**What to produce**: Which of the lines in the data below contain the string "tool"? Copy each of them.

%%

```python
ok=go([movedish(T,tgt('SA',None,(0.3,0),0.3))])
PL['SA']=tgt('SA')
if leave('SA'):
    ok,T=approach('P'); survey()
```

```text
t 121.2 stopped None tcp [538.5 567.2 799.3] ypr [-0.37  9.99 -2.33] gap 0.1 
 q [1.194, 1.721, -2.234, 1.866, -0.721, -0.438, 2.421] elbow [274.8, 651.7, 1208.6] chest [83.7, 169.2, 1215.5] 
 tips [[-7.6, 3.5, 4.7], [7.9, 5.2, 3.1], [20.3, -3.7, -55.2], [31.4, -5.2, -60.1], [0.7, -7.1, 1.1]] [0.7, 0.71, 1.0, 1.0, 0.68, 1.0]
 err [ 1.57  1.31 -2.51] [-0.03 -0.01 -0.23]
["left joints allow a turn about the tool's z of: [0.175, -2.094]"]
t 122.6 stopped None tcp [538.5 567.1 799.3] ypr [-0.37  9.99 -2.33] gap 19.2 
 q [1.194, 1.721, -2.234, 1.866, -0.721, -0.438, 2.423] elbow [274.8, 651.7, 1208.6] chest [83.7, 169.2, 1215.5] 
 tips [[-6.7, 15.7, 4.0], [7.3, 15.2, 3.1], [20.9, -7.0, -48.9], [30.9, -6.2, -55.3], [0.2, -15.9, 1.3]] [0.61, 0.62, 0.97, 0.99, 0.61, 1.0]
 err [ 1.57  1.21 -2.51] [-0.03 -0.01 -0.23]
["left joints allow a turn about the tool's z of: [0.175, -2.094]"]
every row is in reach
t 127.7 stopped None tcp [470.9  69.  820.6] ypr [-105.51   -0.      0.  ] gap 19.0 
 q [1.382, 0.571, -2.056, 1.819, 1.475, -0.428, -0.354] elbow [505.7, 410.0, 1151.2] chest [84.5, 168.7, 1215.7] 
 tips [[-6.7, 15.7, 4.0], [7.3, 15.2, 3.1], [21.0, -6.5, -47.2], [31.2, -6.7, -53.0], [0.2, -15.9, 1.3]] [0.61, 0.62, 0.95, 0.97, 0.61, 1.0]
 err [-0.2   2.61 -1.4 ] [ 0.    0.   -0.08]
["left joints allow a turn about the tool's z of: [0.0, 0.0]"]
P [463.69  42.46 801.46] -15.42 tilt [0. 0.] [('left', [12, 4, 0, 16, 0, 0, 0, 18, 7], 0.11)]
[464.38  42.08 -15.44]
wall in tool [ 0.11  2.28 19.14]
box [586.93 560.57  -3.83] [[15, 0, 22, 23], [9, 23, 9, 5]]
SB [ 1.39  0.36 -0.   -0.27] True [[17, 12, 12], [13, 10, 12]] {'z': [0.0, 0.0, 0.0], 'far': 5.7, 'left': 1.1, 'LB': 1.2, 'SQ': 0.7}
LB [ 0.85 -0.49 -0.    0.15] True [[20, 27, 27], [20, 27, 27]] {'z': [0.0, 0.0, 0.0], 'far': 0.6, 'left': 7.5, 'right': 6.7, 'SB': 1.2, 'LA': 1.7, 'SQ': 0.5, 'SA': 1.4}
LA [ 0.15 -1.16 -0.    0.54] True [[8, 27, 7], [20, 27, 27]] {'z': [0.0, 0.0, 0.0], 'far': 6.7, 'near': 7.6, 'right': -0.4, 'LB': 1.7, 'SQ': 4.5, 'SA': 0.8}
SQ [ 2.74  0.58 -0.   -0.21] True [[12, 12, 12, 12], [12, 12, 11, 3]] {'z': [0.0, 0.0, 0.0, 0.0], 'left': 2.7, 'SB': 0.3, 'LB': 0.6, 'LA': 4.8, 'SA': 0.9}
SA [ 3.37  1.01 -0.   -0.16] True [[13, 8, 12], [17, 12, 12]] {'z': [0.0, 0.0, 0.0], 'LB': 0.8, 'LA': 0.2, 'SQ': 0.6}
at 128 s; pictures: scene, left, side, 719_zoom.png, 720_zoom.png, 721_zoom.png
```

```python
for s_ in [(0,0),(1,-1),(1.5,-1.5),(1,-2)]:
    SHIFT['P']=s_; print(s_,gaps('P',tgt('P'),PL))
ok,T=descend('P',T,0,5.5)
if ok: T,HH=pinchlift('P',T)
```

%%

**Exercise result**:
["left joints allow a turn about the tool's z of: [0.175, -2.094]"]
["left joints allow a turn about the tool's z of: [0.175, -2.094]"]
["left joints allow a turn about the tool's z of: [0.0, 0.0]"]
wall in tool [ 0.11  2.28 19.14]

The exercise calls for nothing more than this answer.